The following working code plots for values on a line.
clear all
clc
a0 = 1.42; alpha0=1;
%-------------------------------------Define k range----------------------------------
kx = -2*pi/(3*a0):2*pi/(3*49.5*a0):2*pi/(3*a0);
ky = -2*pi/(3*a0):2*pi/(3*49.5*a0):2*pi/(3*a0);
a= 3*a0/2; b= sqrt(3)*a0/2;
N=2;
% % % % Hamiltonian generation
H=zeros(N,N);
for c = 1:100
hk(c)=exp(1i*ky(c)*a0)+exp(1i*(a*kx(c)- b*ky(c)))+exp(-1i*(a*kx(c)+ b*ky(c)));%h(k) for kx, ky ne 0.

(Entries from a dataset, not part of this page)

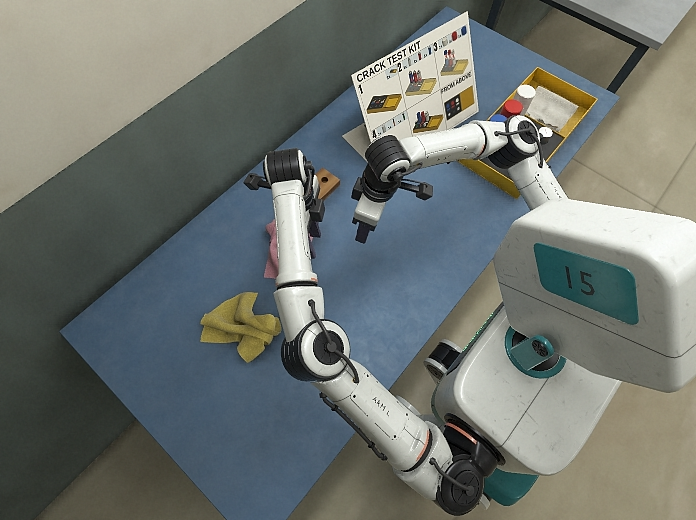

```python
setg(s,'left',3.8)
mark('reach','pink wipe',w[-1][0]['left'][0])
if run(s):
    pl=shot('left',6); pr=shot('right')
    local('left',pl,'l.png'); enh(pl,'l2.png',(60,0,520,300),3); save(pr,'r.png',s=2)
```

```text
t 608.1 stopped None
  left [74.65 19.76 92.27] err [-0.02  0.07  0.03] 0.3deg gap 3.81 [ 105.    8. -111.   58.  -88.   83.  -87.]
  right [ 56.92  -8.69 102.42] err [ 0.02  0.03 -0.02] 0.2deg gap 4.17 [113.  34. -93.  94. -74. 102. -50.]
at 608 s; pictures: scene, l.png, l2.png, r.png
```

%*****Hamiltoninan generation starts here**************
for i=1:N
for j=1:N
if (j-i)==1
H(i,j)= -alpha0*hk(c);
elseif (j-i)==-1
H(i,j)= -alpha0*conj(hk(c));
end
end
end
E(:,c) = eig(H); %Eigenvalues
end
plot(kx,E);
Now for the above eigenvalues, i can't use surf to 3D plot and hence i tried the following code to generate eigenvalues in a meshgrid.
This code has an error.
a0 = 1.42; alpha0=1;
%-------------------------------------Define k range----------------------------------
kx = -2*pi/(3*a0):2*pi/(3*49.5*a0):2*pi/(3*a0);
ky = -2*pi/(3*a0):2*pi/(3*49.5*a0):2*pi/(3*a0);
[x,y]=meshgrid(kx,ky);
a= 3*a0/2; b= sqrt(3)*a0/2;
N=2;
H=zeros(N,N);
for l=1:100
for m=1:100
hk(l,m)=exp(1i*y(l,m)*a0)+exp(1i*(a*x(l,m)- b*y(l,m)))+exp(-1i*(a*x(l,m)+ b*y(l,m)));%h(k) for kx, ky ne 0.

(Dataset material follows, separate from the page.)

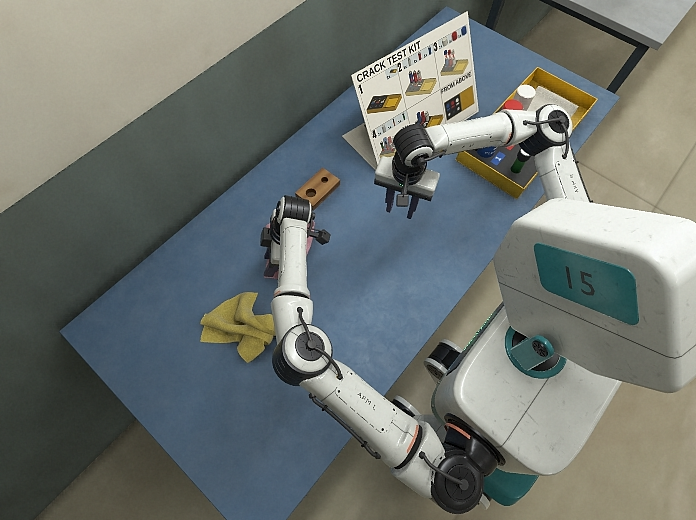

%*****Hamiltoninan**************
for i=1:N
for j=1:N
if (j-i)==1
H(i,j)= -alpha0*hk(l,m);
elseif (j-i)==-1
H(i,j)= -alpha0*conj(hk(l,m));
end
end
end
E(l,m) = eig(H); %Here is the problem because it can't store two values in one grid
H=zeros(N,N);
end
end
figure
meshgrid(kx,ky,100);
surf(kx,ky,E);
So the core of the problem is that, i want to solve the Hamiltonian matrix for the values scattered in a mesh and obtain the eigenvalues and plot those to obtain a 3D plot.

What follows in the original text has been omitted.